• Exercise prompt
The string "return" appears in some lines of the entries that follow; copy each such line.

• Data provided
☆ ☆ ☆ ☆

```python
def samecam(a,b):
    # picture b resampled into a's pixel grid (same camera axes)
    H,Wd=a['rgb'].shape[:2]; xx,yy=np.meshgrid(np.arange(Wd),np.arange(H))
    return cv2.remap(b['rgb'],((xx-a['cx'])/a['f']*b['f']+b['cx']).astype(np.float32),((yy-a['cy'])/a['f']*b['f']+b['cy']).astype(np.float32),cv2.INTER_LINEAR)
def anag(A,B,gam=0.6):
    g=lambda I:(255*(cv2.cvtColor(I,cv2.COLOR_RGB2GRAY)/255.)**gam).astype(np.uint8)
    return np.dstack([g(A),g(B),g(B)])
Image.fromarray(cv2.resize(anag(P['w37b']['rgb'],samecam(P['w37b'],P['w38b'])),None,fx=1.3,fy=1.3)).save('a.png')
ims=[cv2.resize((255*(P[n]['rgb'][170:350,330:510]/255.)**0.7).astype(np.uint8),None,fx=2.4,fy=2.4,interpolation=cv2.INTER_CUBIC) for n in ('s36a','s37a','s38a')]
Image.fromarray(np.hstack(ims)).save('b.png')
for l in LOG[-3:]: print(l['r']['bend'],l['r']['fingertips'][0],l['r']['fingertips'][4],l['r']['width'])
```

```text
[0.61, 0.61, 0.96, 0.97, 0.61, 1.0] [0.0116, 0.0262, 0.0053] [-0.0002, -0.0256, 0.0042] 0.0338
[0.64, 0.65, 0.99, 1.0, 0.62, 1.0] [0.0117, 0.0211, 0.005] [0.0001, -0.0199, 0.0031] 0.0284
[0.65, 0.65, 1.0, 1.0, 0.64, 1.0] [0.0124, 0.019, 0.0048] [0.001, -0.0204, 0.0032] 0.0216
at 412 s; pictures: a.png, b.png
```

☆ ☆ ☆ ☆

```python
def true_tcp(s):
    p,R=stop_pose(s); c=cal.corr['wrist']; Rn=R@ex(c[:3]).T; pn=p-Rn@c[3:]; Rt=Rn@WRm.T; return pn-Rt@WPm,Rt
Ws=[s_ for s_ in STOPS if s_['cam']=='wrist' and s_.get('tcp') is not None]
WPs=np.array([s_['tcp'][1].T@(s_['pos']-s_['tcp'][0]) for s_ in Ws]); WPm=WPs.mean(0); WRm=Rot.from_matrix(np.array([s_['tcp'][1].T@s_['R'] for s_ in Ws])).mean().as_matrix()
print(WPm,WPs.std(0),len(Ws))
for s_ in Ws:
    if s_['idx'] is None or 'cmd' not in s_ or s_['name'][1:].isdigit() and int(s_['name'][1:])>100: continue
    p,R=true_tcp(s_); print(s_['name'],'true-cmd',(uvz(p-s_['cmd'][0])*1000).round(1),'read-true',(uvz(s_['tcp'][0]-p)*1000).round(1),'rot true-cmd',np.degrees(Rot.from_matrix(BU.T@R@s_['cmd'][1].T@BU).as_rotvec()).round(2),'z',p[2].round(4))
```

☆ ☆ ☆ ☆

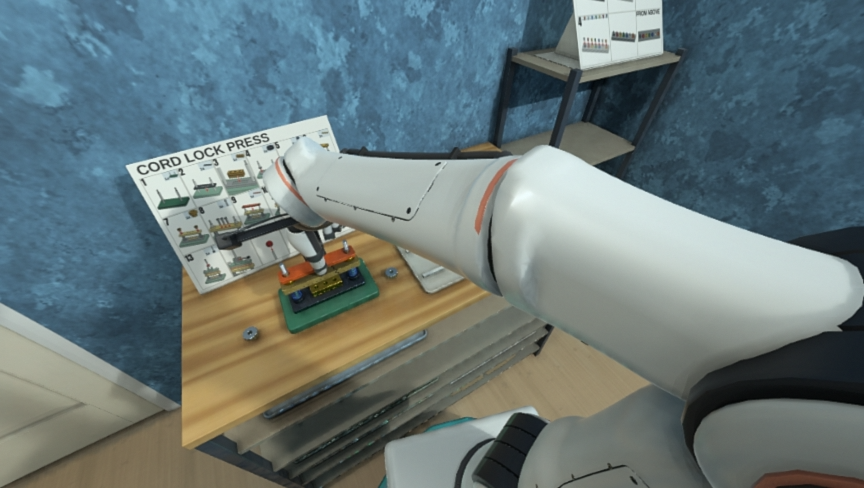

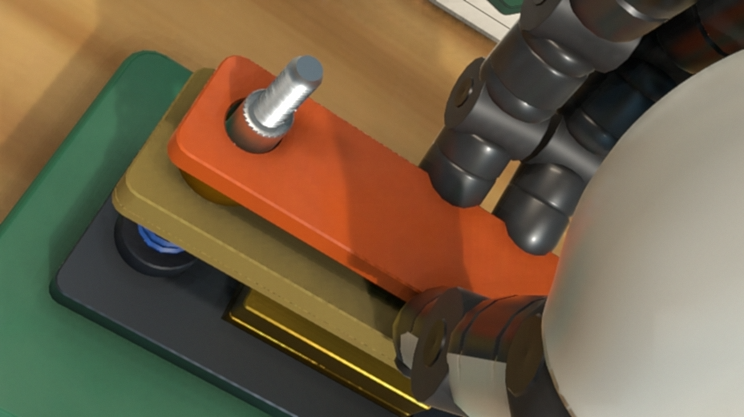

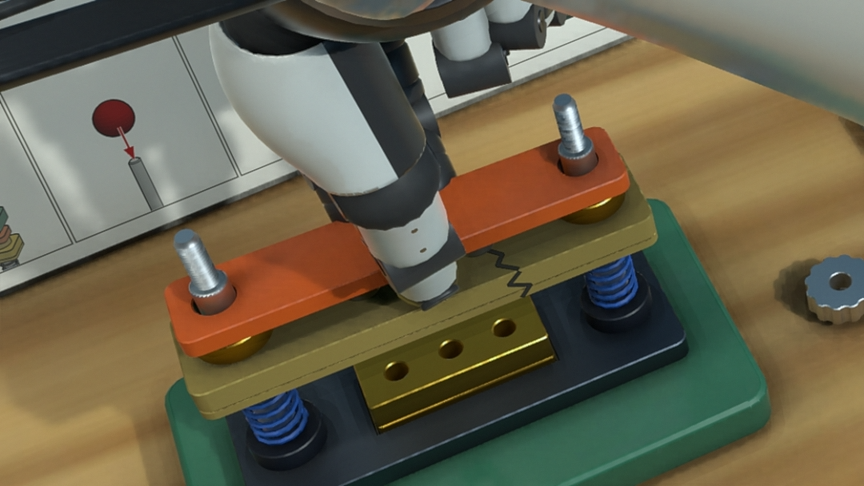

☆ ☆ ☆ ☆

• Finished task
    return cv2.remap(b['rgb'],((xx-a['cx'])/a['f']*b['f']+b['cx']).astype(np.float32),((yy-a['cy'])/a['f']*b['f']+b['cy']).astype(np.float32),cv2.INTER_LINEAR)
    return np.dstack([g(A),g(B),g(B)])
    p,R=stop_pose(s); c=cal.corr['wrist']; Rn=R@ex(c[:3]).T; pn=p-Rn@c[3:]; Rt=Rn@WRm.T; return pn-Rt@WPm,Rt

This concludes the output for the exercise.